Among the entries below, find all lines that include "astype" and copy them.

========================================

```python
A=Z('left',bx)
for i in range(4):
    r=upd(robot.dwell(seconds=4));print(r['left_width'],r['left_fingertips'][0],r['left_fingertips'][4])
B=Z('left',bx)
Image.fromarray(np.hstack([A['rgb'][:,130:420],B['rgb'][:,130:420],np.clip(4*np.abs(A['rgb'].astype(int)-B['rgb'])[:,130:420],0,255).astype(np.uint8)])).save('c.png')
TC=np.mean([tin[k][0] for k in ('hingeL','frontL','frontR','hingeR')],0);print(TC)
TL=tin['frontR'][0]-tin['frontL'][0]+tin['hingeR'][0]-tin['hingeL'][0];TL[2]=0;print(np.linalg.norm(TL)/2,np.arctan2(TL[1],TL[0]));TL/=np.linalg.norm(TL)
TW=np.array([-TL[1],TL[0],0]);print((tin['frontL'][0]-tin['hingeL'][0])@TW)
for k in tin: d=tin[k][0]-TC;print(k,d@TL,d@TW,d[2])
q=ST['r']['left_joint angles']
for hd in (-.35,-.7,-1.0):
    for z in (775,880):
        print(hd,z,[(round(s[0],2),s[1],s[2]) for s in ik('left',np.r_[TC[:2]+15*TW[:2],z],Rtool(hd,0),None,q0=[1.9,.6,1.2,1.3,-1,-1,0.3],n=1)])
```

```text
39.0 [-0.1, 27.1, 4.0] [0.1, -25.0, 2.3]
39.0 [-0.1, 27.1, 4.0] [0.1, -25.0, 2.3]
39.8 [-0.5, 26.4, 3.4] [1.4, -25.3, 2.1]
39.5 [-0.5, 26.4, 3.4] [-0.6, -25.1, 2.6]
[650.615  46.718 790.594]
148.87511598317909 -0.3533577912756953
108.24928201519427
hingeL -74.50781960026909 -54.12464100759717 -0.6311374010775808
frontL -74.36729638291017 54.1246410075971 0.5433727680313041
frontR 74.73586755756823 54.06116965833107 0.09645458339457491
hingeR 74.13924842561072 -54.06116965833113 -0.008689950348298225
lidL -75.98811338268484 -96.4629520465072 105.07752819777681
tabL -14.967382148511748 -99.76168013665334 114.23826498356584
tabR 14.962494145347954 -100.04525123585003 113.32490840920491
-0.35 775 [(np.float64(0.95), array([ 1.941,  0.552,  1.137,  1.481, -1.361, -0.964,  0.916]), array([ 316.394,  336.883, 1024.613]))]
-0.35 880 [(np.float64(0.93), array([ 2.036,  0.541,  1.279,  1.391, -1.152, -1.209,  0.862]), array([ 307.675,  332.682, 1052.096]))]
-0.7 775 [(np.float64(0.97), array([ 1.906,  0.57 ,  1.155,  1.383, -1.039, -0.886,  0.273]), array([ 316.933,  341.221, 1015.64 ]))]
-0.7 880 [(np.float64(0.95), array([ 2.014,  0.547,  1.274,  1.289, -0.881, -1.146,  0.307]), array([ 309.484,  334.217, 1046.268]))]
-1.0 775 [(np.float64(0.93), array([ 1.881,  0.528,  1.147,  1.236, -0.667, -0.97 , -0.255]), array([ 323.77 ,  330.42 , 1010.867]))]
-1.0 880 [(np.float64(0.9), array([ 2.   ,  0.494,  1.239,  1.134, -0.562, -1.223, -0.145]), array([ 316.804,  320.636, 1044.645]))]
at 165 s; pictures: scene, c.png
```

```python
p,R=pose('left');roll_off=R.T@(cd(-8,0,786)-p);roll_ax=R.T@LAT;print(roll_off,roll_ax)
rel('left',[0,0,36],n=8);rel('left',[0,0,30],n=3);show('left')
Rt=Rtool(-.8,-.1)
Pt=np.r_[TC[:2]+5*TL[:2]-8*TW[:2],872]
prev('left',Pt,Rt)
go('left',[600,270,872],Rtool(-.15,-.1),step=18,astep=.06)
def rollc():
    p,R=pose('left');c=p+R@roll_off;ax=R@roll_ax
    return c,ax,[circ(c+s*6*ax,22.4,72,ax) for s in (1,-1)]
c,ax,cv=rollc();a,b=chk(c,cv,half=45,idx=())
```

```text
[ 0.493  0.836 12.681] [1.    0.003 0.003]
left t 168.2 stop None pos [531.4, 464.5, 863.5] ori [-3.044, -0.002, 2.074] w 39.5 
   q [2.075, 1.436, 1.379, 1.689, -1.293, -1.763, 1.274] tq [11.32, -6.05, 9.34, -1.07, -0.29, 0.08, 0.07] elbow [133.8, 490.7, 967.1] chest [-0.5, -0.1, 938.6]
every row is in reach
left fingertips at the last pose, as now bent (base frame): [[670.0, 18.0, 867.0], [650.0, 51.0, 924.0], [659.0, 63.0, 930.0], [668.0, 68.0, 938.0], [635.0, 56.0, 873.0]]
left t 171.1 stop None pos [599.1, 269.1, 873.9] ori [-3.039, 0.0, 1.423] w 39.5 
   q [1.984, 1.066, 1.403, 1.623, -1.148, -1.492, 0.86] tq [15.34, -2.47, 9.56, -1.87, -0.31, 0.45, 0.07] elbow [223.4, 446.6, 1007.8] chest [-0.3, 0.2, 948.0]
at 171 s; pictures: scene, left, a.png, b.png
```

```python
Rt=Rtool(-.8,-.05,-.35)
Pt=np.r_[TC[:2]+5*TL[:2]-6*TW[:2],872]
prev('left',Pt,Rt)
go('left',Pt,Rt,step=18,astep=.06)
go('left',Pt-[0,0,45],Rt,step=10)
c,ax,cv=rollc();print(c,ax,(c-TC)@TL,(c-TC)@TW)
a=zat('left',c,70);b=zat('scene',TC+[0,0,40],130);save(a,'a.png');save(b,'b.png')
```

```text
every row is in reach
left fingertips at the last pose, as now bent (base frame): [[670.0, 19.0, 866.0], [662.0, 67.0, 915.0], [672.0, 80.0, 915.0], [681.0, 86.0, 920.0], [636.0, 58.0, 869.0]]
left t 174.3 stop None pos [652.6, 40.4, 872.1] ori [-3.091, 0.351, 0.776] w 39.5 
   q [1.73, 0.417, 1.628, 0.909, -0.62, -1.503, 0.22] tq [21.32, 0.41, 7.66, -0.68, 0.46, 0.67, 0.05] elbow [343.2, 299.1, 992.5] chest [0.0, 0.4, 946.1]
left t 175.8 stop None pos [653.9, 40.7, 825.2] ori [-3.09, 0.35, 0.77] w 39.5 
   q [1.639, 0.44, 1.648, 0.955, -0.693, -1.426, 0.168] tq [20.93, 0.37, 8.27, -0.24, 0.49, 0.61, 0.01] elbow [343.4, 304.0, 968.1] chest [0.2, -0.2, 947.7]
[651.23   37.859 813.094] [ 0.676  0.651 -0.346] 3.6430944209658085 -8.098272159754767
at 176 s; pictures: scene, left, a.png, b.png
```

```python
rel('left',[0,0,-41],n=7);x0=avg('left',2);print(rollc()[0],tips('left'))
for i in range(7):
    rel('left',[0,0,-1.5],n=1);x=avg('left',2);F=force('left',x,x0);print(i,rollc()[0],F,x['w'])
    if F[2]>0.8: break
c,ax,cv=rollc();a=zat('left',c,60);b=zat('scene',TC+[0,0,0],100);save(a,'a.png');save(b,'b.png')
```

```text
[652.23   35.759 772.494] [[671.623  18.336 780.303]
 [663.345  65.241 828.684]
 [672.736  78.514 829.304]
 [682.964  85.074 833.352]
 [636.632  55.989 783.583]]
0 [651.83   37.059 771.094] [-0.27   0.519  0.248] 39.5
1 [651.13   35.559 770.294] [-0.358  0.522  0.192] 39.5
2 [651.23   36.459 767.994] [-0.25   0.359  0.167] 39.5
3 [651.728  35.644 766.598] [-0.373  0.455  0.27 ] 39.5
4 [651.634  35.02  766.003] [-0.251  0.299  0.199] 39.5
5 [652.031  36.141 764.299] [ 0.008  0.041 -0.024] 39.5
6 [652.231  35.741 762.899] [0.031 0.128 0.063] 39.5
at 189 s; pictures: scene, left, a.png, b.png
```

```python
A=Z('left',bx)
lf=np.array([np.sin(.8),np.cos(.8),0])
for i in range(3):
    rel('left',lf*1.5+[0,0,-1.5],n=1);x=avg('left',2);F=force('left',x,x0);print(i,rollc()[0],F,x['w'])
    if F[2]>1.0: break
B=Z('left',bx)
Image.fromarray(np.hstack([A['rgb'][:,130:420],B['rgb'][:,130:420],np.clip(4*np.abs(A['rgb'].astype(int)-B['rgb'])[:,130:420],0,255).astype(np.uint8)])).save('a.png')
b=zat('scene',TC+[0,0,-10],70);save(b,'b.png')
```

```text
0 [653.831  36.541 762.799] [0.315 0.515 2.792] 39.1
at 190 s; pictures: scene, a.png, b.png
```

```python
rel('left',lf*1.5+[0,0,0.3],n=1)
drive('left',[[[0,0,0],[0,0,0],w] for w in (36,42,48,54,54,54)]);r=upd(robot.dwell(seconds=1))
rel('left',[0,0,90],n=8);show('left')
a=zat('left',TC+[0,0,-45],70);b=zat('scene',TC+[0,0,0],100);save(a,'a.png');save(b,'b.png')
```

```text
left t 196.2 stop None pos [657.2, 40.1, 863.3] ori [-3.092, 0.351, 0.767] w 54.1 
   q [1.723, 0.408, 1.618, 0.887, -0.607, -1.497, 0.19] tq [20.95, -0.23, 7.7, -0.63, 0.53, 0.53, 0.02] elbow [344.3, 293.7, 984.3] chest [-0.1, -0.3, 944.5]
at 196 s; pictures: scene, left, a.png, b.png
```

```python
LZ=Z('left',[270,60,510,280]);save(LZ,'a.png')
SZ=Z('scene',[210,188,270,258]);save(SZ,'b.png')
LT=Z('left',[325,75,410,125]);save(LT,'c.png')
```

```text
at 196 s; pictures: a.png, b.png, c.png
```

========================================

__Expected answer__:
Image.fromarray(np.hstack([A['rgb'][:,130:420],B['rgb'][:,130:420],np.clip(4*np.abs(A['rgb'].astype(int)-B['rgb'])[:,130:420],0,255).astype(np.uint8)])).save('c.png')
Image.fromarray(np.hstack([A['rgb'][:,130:420],B['rgb'][:,130:420],np.clip(4*np.abs(A['rgb'].astype(int)-B['rgb'])[:,130:420],0,255).astype(np.uint8)])).save('a.png')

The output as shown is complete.